There it was again. At his age it meant so much to prove one wasn't scared. I knew how he felt, because it had not been too long since I had known the same thoughts. And to some extent, I still did. "It isn't only you, Tom. It's the outfit."

"Hell, Conn, we could take this town apart. The Tumbling B could rope and hog-tie this town."

"Tom, you see that man with the beard, the one sweeping off the walk? That's George Darrough. In two years of buffalo hunting he killed over two thousand buffalo. During that time he had seven Indian fights, and before that he fought through the war. The man who is just now walking up to him is one of the finest rifle shots in the West. It's men like them you'd have to fight."

Tom Lundy had nothing to say to that, but his jaw set stubbornly, and I knew what he was thinking. He was proud of our outfit, and we had just brought a herd through rough country, fighting Indians all the way, and shorthanded the last part of it. He did not like to admit that anything was impossible for the Tumbling B.

Also, he feared Linda McDonald would believe him a loud-mouth if he failed to call. He had no way of judging the buried animosities that lay hidden between the trail crew and the people of the town.

"I don't want to start a fight, Conn," he said. "When have I ever? All I want to do is go see a girl. What's so wrong about that?"

"Nothing ... nothing at all, except that nobody wants a cattleman north of the street. It's John Blake's job to see that none of them do - no exceptions." The disgust on his face was obvious, and I didn't much blame him. But neither did I see any reason to get a few men killed over such a thing.

Finally he said, "Is it all right if I ride with you when you go back? I'd better see her and tell her I'm not coming."

Well, what could I say? I agreed, figuring he would use good judgment, but I was worried as much about some of the others as I was about him. Delgado was in town and he was not hot-headed, but Rule Carson was, and a wrong word could precipitate a gun battle. The whole outfit felt insulted in the person of Tom Lundy, and, in a way, I didn't blame them. But it was up to me, as well as John Blake, to keep the peace.

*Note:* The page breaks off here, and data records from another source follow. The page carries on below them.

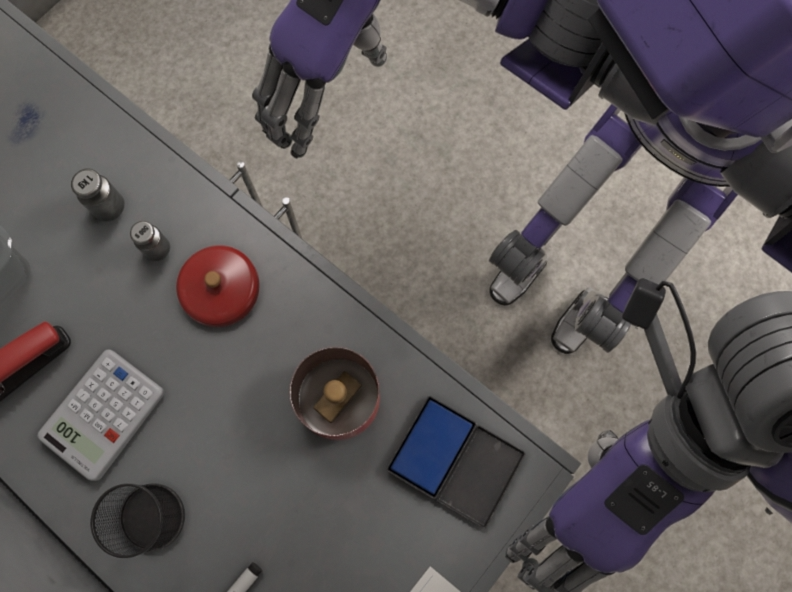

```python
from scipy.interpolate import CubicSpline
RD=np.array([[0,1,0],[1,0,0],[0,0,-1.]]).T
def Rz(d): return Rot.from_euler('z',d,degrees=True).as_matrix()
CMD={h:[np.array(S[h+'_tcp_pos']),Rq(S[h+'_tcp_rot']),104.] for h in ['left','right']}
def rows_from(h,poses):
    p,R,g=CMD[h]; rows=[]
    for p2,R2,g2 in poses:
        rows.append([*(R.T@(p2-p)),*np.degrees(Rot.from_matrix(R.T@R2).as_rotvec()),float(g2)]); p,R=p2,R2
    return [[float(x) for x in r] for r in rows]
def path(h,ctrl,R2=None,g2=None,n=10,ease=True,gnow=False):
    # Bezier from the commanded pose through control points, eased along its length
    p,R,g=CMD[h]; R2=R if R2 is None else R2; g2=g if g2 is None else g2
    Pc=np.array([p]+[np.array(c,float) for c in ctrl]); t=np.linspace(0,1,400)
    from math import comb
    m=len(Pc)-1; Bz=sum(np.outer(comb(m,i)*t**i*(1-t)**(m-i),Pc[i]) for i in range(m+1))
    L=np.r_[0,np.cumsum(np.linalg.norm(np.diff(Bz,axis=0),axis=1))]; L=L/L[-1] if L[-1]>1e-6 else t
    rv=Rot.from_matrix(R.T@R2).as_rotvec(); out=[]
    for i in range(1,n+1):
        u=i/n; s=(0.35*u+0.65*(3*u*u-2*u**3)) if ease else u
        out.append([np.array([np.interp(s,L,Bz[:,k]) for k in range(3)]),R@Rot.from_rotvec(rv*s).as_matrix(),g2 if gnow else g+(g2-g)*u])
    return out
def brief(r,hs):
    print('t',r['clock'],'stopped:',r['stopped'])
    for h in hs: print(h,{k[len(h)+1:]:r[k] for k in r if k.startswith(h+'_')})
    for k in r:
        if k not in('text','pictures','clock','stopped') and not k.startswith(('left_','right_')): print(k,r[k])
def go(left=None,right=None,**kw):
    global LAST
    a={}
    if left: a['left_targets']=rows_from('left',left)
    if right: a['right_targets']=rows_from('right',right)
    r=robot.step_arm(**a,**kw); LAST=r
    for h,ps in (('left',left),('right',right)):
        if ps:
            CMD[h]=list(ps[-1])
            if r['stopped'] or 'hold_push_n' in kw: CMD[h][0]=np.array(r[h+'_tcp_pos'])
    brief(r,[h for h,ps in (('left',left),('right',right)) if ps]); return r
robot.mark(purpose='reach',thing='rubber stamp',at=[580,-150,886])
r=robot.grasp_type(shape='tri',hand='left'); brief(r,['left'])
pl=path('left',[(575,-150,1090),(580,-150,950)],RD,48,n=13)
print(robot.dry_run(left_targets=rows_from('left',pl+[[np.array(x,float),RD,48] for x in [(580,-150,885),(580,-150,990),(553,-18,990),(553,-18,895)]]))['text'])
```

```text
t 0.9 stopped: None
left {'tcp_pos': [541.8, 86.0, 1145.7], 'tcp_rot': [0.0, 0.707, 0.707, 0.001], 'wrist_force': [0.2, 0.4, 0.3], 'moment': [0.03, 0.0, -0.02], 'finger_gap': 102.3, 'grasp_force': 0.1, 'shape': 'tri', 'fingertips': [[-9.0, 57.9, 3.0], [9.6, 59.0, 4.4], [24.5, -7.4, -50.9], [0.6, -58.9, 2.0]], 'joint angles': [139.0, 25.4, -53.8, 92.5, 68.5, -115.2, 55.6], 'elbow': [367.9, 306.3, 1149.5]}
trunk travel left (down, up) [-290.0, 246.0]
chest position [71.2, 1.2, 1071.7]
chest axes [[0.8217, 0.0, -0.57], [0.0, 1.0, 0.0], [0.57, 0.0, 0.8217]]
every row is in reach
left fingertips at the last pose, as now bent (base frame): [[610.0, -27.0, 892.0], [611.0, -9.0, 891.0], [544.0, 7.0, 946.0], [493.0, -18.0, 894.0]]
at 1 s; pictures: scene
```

Kate was waiting for me at the hotel when I got in town. She had closed the deal with Hardeman, and all that remained was to go to the bank and pick up the money.

Hardeman looked at me. "Conn, one thing I must warn you about. I've heard the talk around town - everybody has - and the man who will pay over the money will be Aaron McDonald."

"So?"

"He's a narrow, disagreeable man, but don't think he does not speak for the town. He does."

"We'll be talking business, that's all."

Hardeman glanced over at Tom. "Sorry, boy. If it was my daughter you'd be welcome, but I have no say here. I am a Kansas City man, just doing business here."